At the level of the exosystem, or society at large, the economic consequences of the crisis are also risk factors [
52]. Lost income, cumulative material adversity and housing hardships are the main predictors of child maltreatment [
53]. For those living in low-income and crowded households without open spaces, challenges posed by COVID-19 are exacerbated [
49]. Social isolation, in turn, prevents the detection of situations of abuse by people outside the family and stops the parents from seeing other models of relationships with children not based on violence, limiting accessible and familiar support options [
54]. While the dramatic decline in social interactions is likely to have limited the contact of children with a wide range of potential reporters of child maltreatment including pediatricians and extended family members, the forced closure of nurseries and schools may also have significantly affected both the reporting and the incidence of cases of child maltreatment; this is especially worrying in view of the low levels of reporting in normal conditions [
55]. Public nurseries represent an important protective factor against maltreatment [
56] but their ability to play this role has been curtailed by COVID-19. Also, school closures have meant an estimated 27% decline in the reported allegations of abuse, neglect, or abandonment of children made to the Florida Child Abuse Hotline during March and April 2020, a reduction very similar to that seen in normal times when school is out of session [
57]. In addition, the resources that many at-risk parents rely on are no longer available in many areas in times of crisis. Recent research has highlighted the restrictions experienced by the NGOs around the world in their attempts to provide services to vulnerable children and families during confinement [
58].
Finally, with regard to culture, attitudes towards children and their rights constitute a key risk factor for violence in the COVID-19 context. Even though research has shown that children are not the main drivers of the pandemic [
59], in many countries they have been accused of being vectors of transmission of the virus, even by official leaders, and are considered more contagious than asymptomatic adults. This may have led to a degree of social rejection and may have engendered a lack of empathy for the serious consequences of home-confinement for their development and well-being [
60]. In fact, even though adult society is returning to normal, schools, kindergartens or even playgrounds in most countries remain closed [
61]. The treatment of this crisis is absolutely adult-centered—that is, focused on the needs and criteria of adults—and has neglected the needs of the most vulnerable and their protection. The UN Convention on the Rights of the Child is being ignored in most countries, both during the lockdown and since [
62]. As a result, the increase in violence against children both during and since the pandemic may even surpass the substantial increase characteristically observed in reports following natural disasters and other catastrophic events.

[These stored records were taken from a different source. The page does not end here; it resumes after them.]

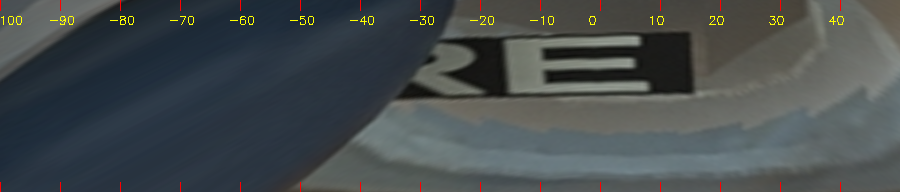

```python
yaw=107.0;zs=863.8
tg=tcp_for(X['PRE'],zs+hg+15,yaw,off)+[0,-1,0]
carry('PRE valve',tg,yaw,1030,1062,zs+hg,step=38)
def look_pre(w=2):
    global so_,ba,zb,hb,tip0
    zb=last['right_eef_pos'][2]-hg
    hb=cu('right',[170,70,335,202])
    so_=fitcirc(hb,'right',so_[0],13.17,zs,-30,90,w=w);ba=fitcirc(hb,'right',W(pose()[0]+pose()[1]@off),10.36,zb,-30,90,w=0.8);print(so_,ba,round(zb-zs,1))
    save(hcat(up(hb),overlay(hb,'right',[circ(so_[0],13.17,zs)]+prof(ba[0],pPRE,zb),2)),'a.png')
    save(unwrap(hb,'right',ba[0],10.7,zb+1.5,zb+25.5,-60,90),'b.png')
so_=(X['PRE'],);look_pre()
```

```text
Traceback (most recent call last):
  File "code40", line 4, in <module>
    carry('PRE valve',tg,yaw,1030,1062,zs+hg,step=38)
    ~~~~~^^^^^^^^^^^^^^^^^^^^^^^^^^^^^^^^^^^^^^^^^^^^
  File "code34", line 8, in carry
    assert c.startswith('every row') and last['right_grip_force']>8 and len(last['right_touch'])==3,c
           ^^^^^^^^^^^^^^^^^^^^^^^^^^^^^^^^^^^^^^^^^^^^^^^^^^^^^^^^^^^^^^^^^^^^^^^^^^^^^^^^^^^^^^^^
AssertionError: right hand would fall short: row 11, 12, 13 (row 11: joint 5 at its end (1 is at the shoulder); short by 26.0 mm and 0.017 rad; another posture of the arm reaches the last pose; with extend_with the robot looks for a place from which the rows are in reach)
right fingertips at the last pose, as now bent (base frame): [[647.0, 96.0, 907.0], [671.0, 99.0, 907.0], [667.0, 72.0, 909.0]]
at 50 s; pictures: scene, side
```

In view of the above, some of the core principles of the risk-need-responsivity model [
63] could be applied to the prevention of child victimization [
64]. Knowledge of the risk factors is vital for preventing or reducing violence, and for identifying the most suitable forms of support and intervention in order to address these risks in a proportionate manner. This is a crucial aspect considering that methods of prevention will need to adapt to the post-COVID-19 scenario.